There was a hint of laughter behind Berger’s eyes. He knew it and realized that it was something he had held back too long. He let the smile show on his mouth, and what was in his expression made Colbert and Chana frown somewhat. Softly, Berger said, “Don’t hand me that crap, lady. I may be nothing much as a field hand out here, but I don’t take kindly to threats from you or the president of the U.S.A. or Castro or whoever’s running Russia at this point either. To keep you up to date, my paycheck’s gone into buying this place out along with several other pieces of property in the neighborhood. When Uncle Sam’s lease ran out the owners decided to sell to me rather than renew. I guess that piece of paperwork hasn’t caught up with your department yet. So, if you want an instant resignation from the spook work, just try that reorientation bit on me again.”
The quiet outburst was something neither of them had expected from Berger and they exchanged a quick look. “You surprise me,” Lee Colbert said. “Does the Company know about your attitude?”
“I don’t give a damn if they do or not. Now, do you want to get back to the business at hand?”
Lee Colbert saw the anger rising in Chana’s face and spoke before she could. “All right, forget the islanders. What other proof have we?”
“Mr. Hooker saw tooth marks on the bottom of the Soucan...”
“He thought he saw what looked like teeth marks,” Lee corrected. “That is hardly proof. There were other witnesses and they saw nothing.”
“Only Hooker was watching at the moment.”
“That’s not enough.”
Berger looked at Chana curiously. “Do you believe him?”
Right then she was almost furious enough to call Hooker a bloody liar and an idiot to boot, but she knew she would be wrong and that was one thing she hated most of all to be. She said, “I believe he saw something. How accurate his statement was, I don’t know.”
“What do you believe?” Berger asked her.
“That there was a hole in the bottom. It was big enough to be the result of a low-yield explosive. I don’t believe in teeth marks.”
Berger chuckled again. “That doesn’t leave you much of an option, does it?”
“What do you mean?”
“Until you find the source of those mines and learn how many are floating around, you are going to be on one hell of a fishing expedition. There’s a lot of water out there.”
Rather than answer him, Chana shut the miniature tape recorder off and stood up. Berger’s security clearance was at a level that didn’t require him to know certain facts, and she’d be hanged if she would give him any unnecessary information at all. “We’ll meet again later,” she said.
“I’m sure we will,” Berger told her.
“I trust this place hasn’t gotten into you too far. You did sign certain documents at Langley.”
“Of course, Chana, of course. I really don’t enjoy the thought of being targeted for extermination on account of a silly indiscretion. Such a waste of a bullet.”
“Regulations call for a minimum of two,” she said nastily.
As they left Berger called to her, “I hope they’re head shots. Or large-caliber to penetrate all my fat.”
“Oh, they’ll be both,” Chana told him over her shoulder.
When the door closed Lee shook his head. “You’re a pisser, Chana, a real pisser.” When she looked at him with a smirk he added, “You never mentioned the blast tape to him.”

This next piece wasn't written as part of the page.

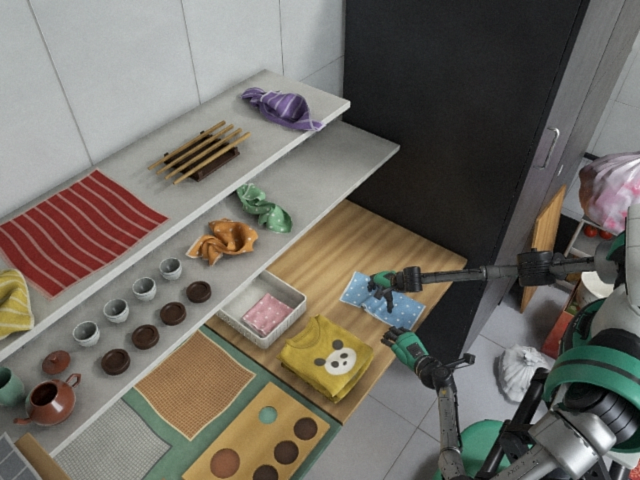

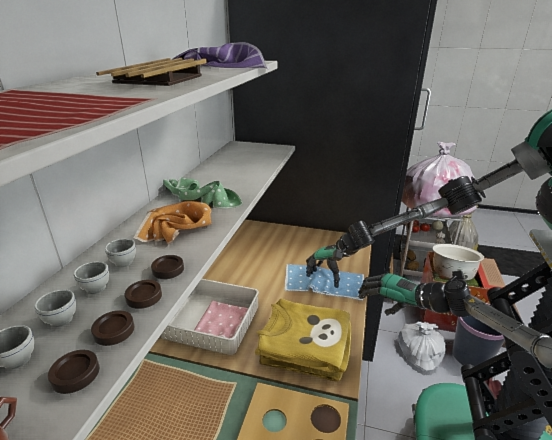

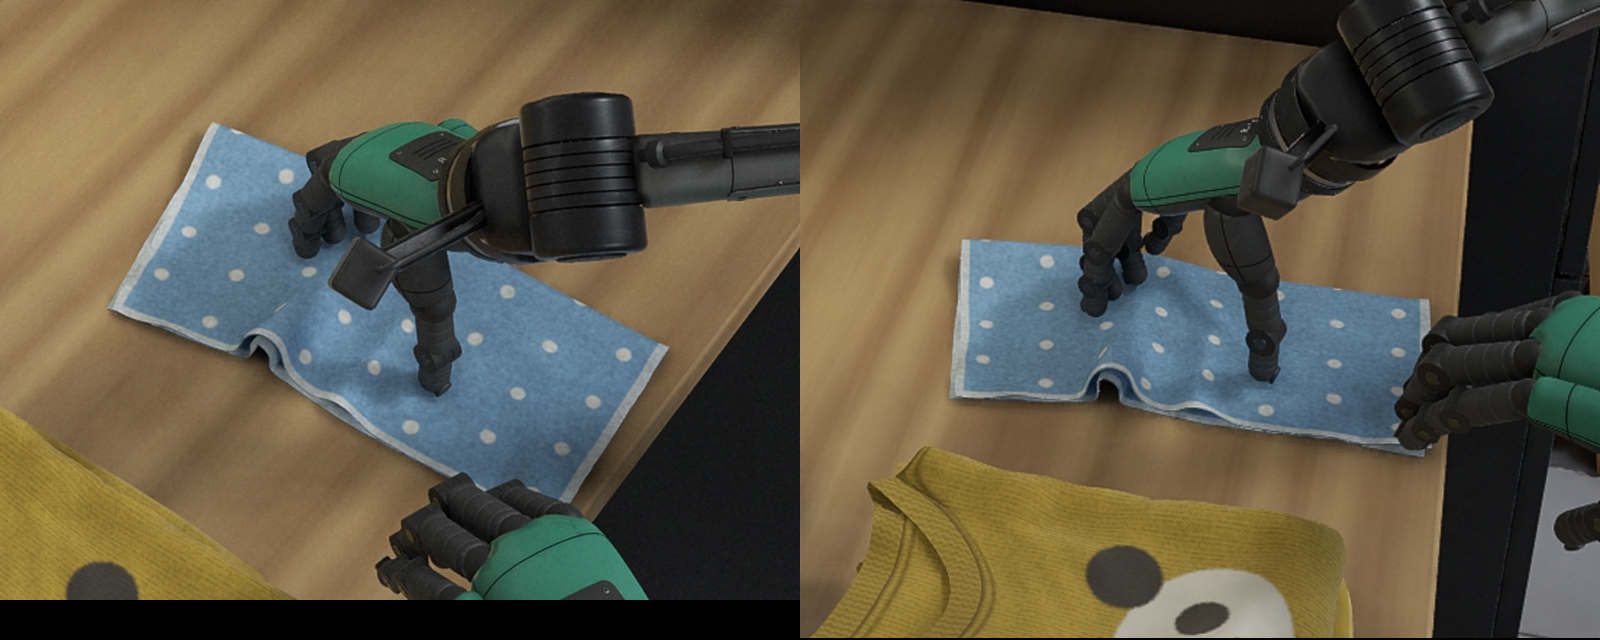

“No need to know. Why alert anybody? We should be able to learn which boats were out and where they were working.”
“It was a good day. They all were out and working. And nobody is going to tell us anything that isn’t vague and uncertain, so get with it. Look in a different direction.”
Over at the main dock the Clamdip was tied to a piling fore and aft while Billy Bright filled the main tanks with the new unleaded gas. Hooker was seated on the transom, one leg up on the footrest of the fighting chair. He had a can of Miller Lite beer in his hand and when he saw her watching him, he raised it in a mock toast.
“Maybe I will,” Chana told Lee. “Later.”